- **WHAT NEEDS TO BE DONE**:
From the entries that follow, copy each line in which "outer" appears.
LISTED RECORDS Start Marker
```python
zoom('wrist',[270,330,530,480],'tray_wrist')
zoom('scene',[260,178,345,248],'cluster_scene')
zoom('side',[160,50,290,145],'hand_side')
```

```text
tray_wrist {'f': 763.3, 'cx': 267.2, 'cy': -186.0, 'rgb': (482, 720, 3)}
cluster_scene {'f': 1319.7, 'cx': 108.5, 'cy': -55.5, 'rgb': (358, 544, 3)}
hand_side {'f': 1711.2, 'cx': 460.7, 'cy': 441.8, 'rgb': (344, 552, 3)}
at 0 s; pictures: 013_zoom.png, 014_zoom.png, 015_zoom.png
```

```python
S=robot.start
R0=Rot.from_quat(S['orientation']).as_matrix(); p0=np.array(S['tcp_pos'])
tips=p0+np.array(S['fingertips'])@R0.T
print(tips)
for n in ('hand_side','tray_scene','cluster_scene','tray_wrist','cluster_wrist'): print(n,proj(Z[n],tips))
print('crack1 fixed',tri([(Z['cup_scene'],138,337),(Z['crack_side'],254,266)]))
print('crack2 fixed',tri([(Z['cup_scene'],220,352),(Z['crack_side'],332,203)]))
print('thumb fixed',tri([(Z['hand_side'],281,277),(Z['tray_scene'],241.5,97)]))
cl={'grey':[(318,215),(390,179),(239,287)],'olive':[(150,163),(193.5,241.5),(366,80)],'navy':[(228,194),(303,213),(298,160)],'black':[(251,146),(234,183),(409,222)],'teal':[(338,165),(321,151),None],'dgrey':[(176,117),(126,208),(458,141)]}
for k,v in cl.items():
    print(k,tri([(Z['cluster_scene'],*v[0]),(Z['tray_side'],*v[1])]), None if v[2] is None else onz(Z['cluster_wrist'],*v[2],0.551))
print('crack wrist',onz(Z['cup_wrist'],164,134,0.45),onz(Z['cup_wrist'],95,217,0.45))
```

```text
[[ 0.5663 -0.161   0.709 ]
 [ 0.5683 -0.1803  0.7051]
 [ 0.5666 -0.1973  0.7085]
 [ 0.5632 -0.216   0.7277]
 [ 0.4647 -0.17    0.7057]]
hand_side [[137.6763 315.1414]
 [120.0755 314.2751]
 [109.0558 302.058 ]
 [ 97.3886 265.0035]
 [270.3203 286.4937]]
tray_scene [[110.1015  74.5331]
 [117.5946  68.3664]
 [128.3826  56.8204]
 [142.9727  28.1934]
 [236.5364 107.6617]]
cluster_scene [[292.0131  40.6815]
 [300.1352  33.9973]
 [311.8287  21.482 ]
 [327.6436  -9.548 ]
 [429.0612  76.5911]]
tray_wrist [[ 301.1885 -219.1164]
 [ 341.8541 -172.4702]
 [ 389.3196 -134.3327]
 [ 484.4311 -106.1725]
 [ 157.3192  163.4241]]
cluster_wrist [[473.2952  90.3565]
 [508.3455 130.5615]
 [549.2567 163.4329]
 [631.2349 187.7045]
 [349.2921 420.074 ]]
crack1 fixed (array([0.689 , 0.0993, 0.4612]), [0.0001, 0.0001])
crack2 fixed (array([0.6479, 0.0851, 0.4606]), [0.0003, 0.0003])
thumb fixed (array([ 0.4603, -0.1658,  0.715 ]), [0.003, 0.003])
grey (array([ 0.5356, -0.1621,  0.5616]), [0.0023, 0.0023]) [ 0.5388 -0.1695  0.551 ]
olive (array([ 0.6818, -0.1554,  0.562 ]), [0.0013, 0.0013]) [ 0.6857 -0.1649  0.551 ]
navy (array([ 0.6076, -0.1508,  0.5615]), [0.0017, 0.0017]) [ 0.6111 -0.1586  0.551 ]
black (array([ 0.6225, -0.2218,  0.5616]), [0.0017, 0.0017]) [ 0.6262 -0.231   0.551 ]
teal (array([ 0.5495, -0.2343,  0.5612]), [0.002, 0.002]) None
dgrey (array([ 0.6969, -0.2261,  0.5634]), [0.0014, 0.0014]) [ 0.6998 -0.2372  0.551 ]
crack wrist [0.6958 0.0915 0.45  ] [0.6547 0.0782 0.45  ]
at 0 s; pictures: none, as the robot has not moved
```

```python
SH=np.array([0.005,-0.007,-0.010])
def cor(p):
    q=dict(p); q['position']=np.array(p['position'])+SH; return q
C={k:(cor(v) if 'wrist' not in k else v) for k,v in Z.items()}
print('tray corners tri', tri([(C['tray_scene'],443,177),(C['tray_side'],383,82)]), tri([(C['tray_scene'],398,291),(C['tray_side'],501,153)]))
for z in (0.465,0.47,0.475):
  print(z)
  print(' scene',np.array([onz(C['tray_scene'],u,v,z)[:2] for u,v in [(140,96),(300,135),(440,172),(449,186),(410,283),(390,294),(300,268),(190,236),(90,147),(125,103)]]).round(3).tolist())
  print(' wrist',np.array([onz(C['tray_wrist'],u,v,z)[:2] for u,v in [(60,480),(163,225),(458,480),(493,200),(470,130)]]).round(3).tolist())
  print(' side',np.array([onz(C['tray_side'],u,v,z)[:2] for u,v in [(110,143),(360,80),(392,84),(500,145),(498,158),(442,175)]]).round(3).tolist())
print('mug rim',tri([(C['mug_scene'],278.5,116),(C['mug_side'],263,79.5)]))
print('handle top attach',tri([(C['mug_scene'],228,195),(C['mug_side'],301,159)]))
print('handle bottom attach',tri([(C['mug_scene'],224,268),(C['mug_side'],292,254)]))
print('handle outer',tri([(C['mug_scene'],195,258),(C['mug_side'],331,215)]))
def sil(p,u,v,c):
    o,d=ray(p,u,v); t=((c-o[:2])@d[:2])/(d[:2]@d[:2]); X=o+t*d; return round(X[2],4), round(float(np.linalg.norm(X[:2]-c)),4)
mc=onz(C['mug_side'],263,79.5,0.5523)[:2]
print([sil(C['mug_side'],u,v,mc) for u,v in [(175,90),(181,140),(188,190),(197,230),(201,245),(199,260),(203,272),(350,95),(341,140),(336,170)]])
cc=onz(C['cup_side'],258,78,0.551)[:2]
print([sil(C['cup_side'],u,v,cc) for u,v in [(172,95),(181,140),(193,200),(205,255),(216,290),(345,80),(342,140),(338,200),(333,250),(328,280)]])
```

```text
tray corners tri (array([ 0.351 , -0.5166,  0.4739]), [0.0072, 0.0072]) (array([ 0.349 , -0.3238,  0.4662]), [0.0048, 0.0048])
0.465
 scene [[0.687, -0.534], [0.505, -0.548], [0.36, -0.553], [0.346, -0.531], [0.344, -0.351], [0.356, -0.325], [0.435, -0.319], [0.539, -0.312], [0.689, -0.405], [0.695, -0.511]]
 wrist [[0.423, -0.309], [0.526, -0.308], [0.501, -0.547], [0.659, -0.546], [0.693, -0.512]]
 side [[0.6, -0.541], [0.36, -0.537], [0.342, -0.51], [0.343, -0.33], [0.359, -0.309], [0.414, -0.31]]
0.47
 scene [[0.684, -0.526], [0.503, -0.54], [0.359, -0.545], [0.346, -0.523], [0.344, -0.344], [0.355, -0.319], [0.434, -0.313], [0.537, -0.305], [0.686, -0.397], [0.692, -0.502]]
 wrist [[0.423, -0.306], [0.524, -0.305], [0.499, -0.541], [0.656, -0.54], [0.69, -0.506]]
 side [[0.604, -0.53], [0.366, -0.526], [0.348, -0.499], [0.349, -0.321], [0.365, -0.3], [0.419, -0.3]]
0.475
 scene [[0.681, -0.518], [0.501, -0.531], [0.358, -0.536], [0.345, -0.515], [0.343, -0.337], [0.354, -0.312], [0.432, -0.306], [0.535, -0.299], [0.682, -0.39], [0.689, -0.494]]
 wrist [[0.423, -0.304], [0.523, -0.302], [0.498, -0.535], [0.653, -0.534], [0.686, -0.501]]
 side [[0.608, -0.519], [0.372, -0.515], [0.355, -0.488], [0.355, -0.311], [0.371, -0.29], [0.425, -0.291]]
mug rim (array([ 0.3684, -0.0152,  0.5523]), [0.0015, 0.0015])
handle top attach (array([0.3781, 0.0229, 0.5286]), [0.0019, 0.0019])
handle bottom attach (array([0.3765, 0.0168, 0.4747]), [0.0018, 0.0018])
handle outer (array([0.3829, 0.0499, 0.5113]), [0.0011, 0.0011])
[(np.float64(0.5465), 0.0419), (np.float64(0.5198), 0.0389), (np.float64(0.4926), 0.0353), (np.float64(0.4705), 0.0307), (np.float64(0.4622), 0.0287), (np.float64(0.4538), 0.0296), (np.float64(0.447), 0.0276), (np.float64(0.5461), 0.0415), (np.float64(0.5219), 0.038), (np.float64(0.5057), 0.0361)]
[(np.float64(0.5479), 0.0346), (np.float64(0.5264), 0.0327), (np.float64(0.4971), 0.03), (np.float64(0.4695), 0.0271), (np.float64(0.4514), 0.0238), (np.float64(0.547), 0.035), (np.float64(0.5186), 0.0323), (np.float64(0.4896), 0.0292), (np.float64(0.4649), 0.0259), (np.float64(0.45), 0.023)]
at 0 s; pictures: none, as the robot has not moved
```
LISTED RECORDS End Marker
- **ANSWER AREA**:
print('handle outer',tri([(C['mug_scene'],195,258),(C['mug_side'],331,215)]))
handle outer (array([0.3829, 0.0499, 0.5113]), [0.0011, 0.0011])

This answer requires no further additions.